Pass in chat history

In the above example, we used a Memory object to track chat history. We can also just pass it in explicitly. In order to do this, we need to initialize a chain without any memory object

#help(ConversationalRetrievalChain.from_llm)
qa = ConversationalRetrievalChain.from_llm(llm=llama_model.to_langchain(),
                                           retriever=vectorstore.as_retriever())

Here’s an example of asking a question with no chat history with Watsonx

chat_history = []
query = "What is the topic  about"
result = qa({"question": query, "chat_history": chat_history})
result["answer"]
' The topic is about the Transformer model in natural language processing, specifically discussing the use of self-attention and multi-head attention in the model.'

Here’s an example of asking a question with some chat history

chat_history = [(query, result["answer"])]
query = "What is Transformer"
result = qa({"question": query, "chat_history": chat_history})
result['answer']

we have the output

'\nThe Transformer model is a sequence transduction model that relies entirely on self-attention mechanisms, dispensing with recurrence and convolutions.

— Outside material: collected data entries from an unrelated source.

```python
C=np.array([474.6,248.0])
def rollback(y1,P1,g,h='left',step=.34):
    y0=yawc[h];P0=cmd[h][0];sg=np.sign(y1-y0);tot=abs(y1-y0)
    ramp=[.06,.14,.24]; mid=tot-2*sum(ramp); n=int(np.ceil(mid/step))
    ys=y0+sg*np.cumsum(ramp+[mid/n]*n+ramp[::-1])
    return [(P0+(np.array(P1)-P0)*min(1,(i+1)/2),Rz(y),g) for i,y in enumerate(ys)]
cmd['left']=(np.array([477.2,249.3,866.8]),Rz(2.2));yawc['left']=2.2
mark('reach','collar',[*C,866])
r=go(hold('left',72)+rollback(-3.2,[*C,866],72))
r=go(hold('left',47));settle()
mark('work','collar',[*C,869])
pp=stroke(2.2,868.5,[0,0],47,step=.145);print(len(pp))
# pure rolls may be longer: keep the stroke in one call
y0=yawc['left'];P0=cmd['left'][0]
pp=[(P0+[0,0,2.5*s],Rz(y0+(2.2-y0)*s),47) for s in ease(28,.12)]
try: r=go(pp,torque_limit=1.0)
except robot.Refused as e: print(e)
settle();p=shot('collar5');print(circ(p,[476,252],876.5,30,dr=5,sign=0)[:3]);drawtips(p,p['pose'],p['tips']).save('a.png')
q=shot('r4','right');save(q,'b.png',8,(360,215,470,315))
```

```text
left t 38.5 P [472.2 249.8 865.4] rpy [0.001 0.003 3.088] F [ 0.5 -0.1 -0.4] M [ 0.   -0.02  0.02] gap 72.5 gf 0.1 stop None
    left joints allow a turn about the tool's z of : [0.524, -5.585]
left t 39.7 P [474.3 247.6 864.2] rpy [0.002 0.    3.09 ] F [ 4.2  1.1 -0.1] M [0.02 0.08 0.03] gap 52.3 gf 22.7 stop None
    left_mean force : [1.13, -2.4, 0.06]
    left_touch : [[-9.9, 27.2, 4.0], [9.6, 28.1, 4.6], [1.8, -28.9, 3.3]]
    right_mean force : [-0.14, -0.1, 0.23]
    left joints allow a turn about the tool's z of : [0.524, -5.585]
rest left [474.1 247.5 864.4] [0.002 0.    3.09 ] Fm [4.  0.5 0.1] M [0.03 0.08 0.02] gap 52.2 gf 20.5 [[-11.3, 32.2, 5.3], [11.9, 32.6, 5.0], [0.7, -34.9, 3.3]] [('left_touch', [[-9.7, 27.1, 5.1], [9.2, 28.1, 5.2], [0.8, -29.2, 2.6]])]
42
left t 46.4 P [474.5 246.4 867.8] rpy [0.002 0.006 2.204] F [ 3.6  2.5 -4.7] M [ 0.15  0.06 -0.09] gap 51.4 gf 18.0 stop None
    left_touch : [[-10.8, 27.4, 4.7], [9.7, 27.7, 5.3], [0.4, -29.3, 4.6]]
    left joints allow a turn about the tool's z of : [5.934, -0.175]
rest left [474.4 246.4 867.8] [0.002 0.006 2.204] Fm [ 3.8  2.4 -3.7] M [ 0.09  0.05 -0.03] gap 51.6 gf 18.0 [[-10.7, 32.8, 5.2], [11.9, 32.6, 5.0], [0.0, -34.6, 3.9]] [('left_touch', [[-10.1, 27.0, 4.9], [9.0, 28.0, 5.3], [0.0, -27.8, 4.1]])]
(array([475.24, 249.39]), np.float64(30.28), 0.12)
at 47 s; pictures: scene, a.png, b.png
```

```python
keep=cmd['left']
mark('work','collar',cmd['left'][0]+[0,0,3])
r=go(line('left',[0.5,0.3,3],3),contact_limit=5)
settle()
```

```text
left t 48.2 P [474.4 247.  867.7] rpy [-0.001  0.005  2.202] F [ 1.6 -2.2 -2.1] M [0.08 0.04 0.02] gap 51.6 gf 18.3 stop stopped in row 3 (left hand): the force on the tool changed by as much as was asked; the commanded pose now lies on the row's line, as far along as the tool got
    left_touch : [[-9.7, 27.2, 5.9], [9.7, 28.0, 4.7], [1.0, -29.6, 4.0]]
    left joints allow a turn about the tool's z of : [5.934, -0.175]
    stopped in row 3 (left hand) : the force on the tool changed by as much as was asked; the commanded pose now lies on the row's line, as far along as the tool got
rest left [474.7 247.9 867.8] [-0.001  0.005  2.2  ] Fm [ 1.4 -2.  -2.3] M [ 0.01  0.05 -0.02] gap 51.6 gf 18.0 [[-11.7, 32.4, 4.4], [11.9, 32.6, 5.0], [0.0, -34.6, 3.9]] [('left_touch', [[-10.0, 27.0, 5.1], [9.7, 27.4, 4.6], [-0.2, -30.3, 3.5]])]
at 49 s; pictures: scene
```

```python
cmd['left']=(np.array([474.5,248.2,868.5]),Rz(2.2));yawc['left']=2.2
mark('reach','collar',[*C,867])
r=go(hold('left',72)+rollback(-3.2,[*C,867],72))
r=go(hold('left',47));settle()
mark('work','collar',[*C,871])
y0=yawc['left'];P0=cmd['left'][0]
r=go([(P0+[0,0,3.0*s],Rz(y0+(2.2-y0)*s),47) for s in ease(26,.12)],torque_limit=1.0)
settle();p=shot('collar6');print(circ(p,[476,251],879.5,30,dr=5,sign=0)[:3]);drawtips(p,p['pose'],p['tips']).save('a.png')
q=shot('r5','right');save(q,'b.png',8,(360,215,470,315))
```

It is based on attention mechanisms and is used for various tasks such as machine translation, English constituency parsing, and text summarization. The Transformer model is the first transduction model that uses self-attention to compute representations of its input and output without using sequence-aligned RNNs or convolutions. It has been shown to be superior in quality, more parallelizable, and requiring significantly less time to train than other sequence transduction models.'

and the chat history

chat_history

you got the result

[('What is the topic  about',
  ' The topic is about the Transformer model in natural language processing, specifically discussing the use of self-attention and multi-head attention in the model.')]

Congratulations! You have finished this tutorial of WatsonX with LangChain.